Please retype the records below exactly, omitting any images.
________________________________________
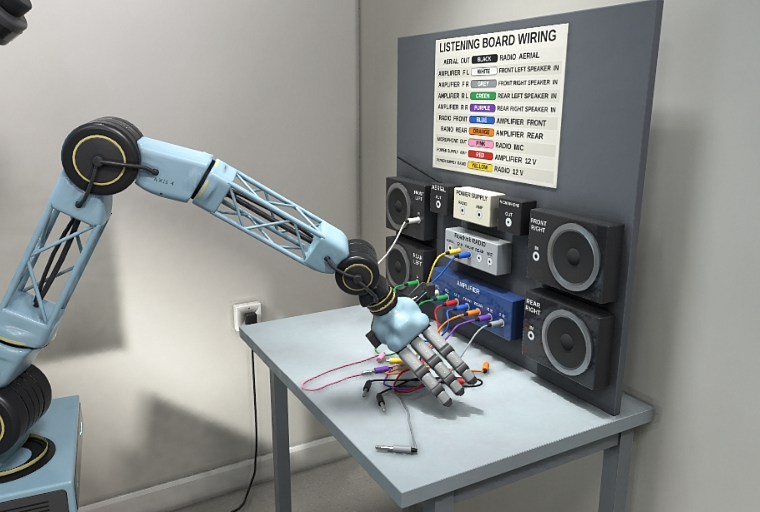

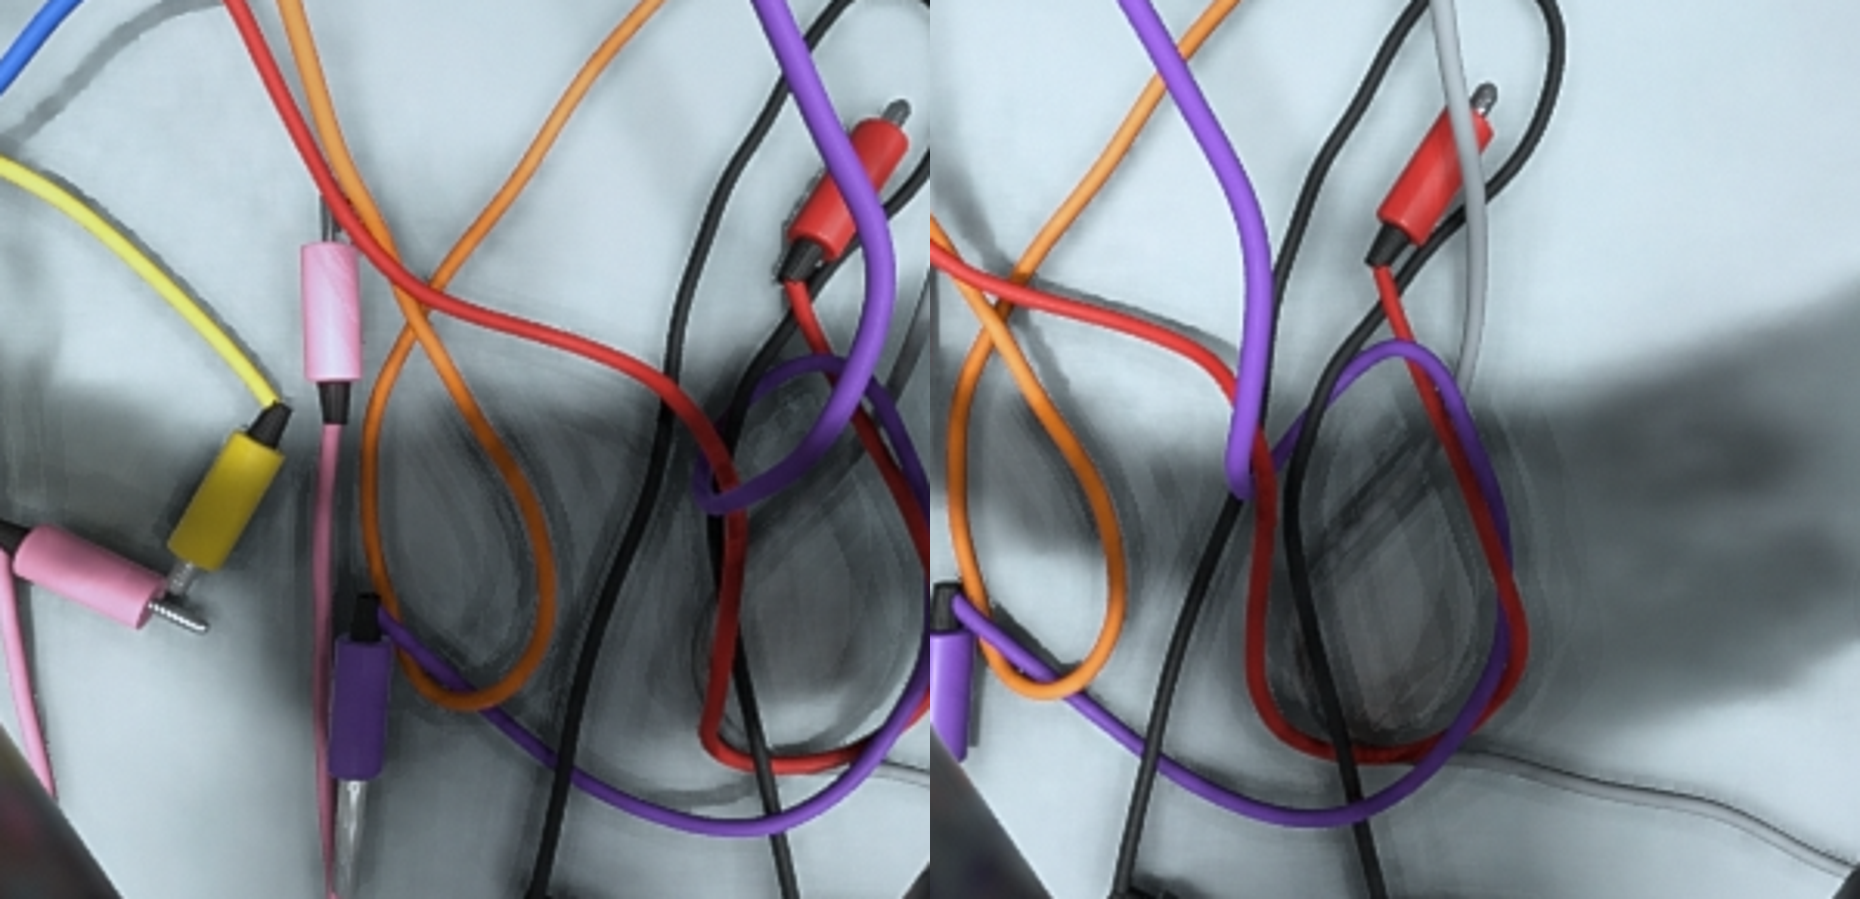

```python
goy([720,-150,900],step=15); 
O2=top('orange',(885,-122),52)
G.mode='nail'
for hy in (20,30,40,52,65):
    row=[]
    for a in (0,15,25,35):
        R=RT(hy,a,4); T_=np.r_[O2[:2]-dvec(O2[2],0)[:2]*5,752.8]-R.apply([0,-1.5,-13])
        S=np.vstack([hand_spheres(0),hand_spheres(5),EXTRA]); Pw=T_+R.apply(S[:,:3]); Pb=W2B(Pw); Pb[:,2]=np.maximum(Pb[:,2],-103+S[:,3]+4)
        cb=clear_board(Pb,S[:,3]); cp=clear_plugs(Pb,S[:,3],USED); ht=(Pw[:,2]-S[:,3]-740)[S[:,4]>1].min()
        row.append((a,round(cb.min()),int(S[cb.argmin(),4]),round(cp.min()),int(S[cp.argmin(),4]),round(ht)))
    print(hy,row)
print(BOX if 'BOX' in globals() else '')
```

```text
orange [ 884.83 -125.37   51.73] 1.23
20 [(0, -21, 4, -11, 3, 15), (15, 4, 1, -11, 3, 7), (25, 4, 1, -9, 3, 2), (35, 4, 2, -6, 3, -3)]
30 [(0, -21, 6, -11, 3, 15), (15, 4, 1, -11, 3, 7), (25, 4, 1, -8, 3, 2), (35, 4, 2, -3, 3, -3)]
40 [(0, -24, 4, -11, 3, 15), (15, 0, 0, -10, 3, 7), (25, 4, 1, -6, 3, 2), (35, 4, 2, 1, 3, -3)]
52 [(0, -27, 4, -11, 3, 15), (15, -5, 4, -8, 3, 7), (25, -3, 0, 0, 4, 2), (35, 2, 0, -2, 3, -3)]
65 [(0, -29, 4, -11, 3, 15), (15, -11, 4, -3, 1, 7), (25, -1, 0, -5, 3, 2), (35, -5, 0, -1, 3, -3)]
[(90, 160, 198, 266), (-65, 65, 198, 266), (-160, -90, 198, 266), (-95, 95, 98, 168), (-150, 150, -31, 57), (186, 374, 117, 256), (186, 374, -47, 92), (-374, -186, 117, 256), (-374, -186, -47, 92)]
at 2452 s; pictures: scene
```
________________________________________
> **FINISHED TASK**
```python
goy([720,-150,900],step=15); 
O2=top('orange',(885,-122),52)
G.mode='nail'
for hy in (20,30,40,52,65):
    row=[]
    for a in (0,15,25,35):
        R=RT(hy,a,4); T_=np.r_[O2[:2]-dvec(O2[2],0)[:2]*5,752.8]-R.apply([0,-1.5,-13])
        S=np.vstack([hand_spheres(0),hand_spheres(5),EXTRA]); Pw=T_+R.apply(S[:,:3]); Pb=W2B(Pw); Pb[:,2]=np.maximum(Pb[:,2],-103+S[:,3]+4)
        cb=clear_board(Pb,S[:,3]); cp=clear_plugs(Pb,S[:,3],USED); ht=(Pw[:,2]-S[:,3]-740)[S[:,4]>1].min()
        row.append((a,round(cb.min()),int(S[cb.argmin(),4]),round(cp.min()),int(S[cp.argmin(),4]),round(ht)))
    print(hy,row)
print(BOX if 'BOX' in globals() else '')
```

```text
orange [ 884.83 -125.37   51.73] 1.23
20 [(0, -21, 4, -11, 3, 15), (15, 4, 1, -11, 3, 7), (25, 4, 1, -9, 3, 2), (35, 4, 2, -6, 3, -3)]
30 [(0, -21, 6, -11, 3, 15), (15, 4, 1, -11, 3, 7), (25, 4, 1, -8, 3, 2), (35, 4, 2, -3, 3, -3)]
40 [(0, -24, 4, -11, 3, 15), (15, 0, 0, -10, 3, 7), (25, 4, 1, -6, 3, 2), (35, 4, 2, 1, 3, -3)]
52 [(0, -27, 4, -11, 3, 15), (15, -5, 4, -8, 3, 7), (25, -3, 0, 0, 4, 2), (35, 2, 0, -2, 3, -3)]
65 [(0, -29, 4, -11, 3, 15), (15, -11, 4, -3, 1, 7), (25, -1, 0, -5, 3, 2), (35, -5, 0, -1, 3, -3)]
[(90, 160, 198, 266), (-65, 65, 198, 266), (-160, -90, 198, 266), (-95, 95, 98, 168), (-150, 150, -31, 57), (186, 374, 117, 256), (186, 374, -47, 92), (-374, -186, 117, 256), (-374, -186, -47, 92)]
at 2452 s; pictures: scene
```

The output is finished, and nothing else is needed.